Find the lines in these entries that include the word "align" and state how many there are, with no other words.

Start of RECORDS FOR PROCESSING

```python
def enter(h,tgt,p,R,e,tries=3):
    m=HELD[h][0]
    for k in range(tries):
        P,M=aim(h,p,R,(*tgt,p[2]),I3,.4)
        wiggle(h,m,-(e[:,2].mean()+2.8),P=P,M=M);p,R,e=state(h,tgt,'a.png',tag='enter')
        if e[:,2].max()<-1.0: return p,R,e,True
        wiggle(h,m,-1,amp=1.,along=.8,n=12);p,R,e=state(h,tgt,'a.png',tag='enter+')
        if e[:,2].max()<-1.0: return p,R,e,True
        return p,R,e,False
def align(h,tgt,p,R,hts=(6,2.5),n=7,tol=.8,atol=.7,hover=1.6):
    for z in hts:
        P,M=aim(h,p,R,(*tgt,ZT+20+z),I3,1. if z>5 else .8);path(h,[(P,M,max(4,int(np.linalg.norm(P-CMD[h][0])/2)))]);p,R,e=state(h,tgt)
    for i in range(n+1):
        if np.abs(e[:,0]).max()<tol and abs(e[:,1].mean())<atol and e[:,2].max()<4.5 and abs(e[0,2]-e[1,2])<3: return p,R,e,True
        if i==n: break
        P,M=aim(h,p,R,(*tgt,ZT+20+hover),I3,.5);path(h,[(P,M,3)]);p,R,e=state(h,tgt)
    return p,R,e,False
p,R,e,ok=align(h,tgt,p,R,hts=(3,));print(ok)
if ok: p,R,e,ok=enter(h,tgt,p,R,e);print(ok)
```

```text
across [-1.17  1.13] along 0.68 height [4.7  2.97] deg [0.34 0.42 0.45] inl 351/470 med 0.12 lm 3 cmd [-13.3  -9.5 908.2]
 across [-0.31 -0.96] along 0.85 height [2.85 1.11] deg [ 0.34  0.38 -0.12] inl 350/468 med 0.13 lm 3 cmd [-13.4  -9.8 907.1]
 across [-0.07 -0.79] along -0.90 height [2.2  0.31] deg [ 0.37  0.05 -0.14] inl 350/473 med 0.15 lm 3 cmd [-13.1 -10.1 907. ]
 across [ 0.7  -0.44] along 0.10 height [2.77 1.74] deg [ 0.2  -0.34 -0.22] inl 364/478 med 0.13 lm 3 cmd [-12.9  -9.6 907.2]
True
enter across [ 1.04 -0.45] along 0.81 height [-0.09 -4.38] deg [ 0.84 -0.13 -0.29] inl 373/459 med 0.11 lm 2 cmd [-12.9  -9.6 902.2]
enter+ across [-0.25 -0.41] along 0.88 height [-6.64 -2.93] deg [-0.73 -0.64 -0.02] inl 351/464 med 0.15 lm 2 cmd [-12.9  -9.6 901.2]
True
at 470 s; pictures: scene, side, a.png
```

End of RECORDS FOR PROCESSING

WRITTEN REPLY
2